If Heritage is moving away from its support for an individual mandate, where does that leave Romney? To date, his statements in defense of Romneycare and in opposition to Obamacare have strained against each other. Asked by Newsweek's Andrew Romano to explain the difference between the plans, Romney said, "I can't think of a great metaphor. Maybe Dr. Jekyll and Mr. Hyde: They both have two arms and two legs, but they're very different creatures." Unfortunately, Jekyll and Hyde is exactly the metaphor that comes to mind for many conservatives listening as Romney defends his plan but attacks Obama's.

"I think that some Republicans believe that what we did in Massachusetts has to be decried in order to justify their criticism of Obamacare," Romney told Newsweek. "But in my view, they're wrong. We're better off pointing out those things about Obamacare that we don't like instead." The problem is that conservatives dislike the same things about both plans. Romneycare and Obamacare both empower a bureaucracy to design one-size-fits-all insurance plans, which consumers are then forced to buy. To be sure, Obamacare comes with higher taxes, Medicare cuts, and deficits - all huge concerns - but its individual mandate is just as unpopular in polls where respondents are reminded that there are penalties for non-compliance.

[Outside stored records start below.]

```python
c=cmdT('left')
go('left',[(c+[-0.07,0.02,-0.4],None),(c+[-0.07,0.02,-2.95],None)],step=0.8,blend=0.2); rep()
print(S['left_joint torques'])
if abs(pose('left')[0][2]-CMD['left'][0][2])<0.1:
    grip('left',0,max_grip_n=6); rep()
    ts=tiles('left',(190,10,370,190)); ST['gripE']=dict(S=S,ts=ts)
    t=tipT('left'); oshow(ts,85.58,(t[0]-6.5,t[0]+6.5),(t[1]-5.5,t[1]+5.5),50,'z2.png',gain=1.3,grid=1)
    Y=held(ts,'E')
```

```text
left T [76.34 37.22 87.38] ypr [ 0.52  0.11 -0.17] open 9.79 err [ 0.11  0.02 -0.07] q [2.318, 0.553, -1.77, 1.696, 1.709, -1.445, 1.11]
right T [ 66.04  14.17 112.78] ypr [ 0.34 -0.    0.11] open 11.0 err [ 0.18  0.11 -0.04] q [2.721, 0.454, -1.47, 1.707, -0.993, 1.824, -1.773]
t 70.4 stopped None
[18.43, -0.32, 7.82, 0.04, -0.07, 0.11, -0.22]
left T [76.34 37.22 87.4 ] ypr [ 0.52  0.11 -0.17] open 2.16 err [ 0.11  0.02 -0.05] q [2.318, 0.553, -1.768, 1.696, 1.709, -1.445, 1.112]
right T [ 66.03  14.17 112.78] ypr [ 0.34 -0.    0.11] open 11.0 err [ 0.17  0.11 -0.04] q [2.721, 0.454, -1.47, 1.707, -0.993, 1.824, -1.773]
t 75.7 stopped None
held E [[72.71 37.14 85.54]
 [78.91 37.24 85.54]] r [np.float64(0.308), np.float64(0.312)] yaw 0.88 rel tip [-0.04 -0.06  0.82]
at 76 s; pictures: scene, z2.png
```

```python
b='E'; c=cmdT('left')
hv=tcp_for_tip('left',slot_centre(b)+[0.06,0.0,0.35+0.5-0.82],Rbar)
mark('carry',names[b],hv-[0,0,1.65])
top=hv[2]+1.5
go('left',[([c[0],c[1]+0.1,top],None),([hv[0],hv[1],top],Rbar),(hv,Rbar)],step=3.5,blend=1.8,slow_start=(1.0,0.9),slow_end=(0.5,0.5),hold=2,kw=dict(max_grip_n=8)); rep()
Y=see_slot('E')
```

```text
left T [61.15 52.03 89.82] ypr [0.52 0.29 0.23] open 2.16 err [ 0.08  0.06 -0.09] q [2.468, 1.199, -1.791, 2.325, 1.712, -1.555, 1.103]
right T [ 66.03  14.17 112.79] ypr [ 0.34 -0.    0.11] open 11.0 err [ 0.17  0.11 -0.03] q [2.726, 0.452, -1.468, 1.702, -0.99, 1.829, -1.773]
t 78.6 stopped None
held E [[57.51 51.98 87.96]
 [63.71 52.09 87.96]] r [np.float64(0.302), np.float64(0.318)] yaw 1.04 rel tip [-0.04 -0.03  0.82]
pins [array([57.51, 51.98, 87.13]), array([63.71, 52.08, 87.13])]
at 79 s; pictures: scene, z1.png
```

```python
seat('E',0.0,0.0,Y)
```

Nor can Romney simply blame his health-care plan's inadequacies on poor implementation: Conservatives will correctly counter that bureaucracies do not have the proper incentives to implement such programs well. Heritage and Moffit have provided Romney with a graceful path for admitting that, in hindsight and with the benefit of empirical evidence, the individual mandate is not a workable solution to the problem of the uninsured. It's a path he should take.

(The opinions expressed in this commentary are solely those of the author.)